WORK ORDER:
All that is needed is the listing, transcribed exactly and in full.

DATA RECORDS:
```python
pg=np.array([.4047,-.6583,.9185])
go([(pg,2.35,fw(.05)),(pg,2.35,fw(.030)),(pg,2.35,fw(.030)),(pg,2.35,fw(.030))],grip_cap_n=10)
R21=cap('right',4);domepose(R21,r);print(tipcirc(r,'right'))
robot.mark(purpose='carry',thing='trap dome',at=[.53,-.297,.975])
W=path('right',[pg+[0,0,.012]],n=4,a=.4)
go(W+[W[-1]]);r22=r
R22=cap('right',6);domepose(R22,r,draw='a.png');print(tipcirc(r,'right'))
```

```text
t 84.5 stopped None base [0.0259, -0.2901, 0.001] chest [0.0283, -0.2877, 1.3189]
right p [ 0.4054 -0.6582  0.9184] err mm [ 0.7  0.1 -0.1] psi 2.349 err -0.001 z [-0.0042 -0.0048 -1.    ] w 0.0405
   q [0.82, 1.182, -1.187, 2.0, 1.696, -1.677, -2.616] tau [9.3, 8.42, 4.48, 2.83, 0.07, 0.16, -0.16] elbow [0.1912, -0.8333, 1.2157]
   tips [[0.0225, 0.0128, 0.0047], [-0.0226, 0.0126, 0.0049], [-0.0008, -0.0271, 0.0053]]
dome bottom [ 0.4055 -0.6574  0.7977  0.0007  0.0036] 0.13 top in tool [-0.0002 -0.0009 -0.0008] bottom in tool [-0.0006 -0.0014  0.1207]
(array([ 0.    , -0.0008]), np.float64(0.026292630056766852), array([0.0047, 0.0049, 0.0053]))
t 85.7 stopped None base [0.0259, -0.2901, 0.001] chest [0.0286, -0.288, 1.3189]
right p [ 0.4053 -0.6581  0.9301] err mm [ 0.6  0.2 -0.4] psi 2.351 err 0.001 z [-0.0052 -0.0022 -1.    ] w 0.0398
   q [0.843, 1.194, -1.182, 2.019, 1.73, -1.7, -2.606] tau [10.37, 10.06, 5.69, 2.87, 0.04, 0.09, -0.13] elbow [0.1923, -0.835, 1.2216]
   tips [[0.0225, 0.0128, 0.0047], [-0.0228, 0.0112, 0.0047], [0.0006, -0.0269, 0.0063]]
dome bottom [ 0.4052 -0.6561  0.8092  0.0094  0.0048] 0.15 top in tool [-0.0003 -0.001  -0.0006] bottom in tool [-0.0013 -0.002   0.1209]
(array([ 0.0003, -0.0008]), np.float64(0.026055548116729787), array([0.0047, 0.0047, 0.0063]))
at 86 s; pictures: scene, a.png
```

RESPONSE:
```python
pg=np.array([.4047,-.6583,.9185])
go([(pg,2.35,fw(.05)),(pg,2.35,fw(.030)),(pg,2.35,fw(.030)),(pg,2.35,fw(.030))],grip_cap_n=10)
R21=cap('right',4);domepose(R21,r);print(tipcirc(r,'right'))
robot.mark(purpose='carry',thing='trap dome',at=[.53,-.297,.975])
W=path('right',[pg+[0,0,.012]],n=4,a=.4)
go(W+[W[-1]]);r22=r
R22=cap('right',6);domepose(R22,r,draw='a.png');print(tipcirc(r,'right'))
```

```text
t 84.5 stopped None base [0.0259, -0.2901, 0.001] chest [0.0283, -0.2877, 1.3189]
right p [ 0.4054 -0.6582  0.9184] err mm [ 0.7  0.1 -0.1] psi 2.349 err -0.001 z [-0.0042 -0.0048 -1.    ] w 0.0405
   q [0.82, 1.182, -1.187, 2.0, 1.696, -1.677, -2.616] tau [9.3, 8.42, 4.48, 2.83, 0.07, 0.16, -0.16] elbow [0.1912, -0.8333, 1.2157]
   tips [[0.0225, 0.0128, 0.0047], [-0.0226, 0.0126, 0.0049], [-0.0008, -0.0271, 0.0053]]
dome bottom [ 0.4055 -0.6574  0.7977  0.0007  0.0036] 0.13 top in tool [-0.0002 -0.0009 -0.0008] bottom in tool [-0.0006 -0.0014  0.1207]
(array([ 0.    , -0.0008]), np.float64(0.026292630056766852), array([0.0047, 0.0049, 0.0053]))
t 85.7 stopped None base [0.0259, -0.2901, 0.001] chest [0.0286, -0.288, 1.3189]
right p [ 0.4053 -0.6581  0.9301] err mm [ 0.6  0.2 -0.4] psi 2.351 err 0.001 z [-0.0052 -0.0022 -1.    ] w 0.0398
   q [0.843, 1.194, -1.182, 2.019, 1.73, -1.7, -2.606] tau [10.37, 10.06, 5.69, 2.87, 0.04, 0.09, -0.13] elbow [0.1923, -0.835, 1.2216]
   tips [[0.0225, 0.0128, 0.0047], [-0.0228, 0.0112, 0.0047], [0.0006, -0.0269, 0.0063]]
dome bottom [ 0.4052 -0.6561  0.8092  0.0094  0.0048] 0.15 top in tool [-0.0003 -0.001  -0.0006] bottom in tool [-0.0013 -0.002   0.1209]
(array([ 0.0003, -0.0008]), np.float64(0.026055548116729787), array([0.0047, 0.0047, 0.0063]))
at 86 s; pictures: scene, a.png
```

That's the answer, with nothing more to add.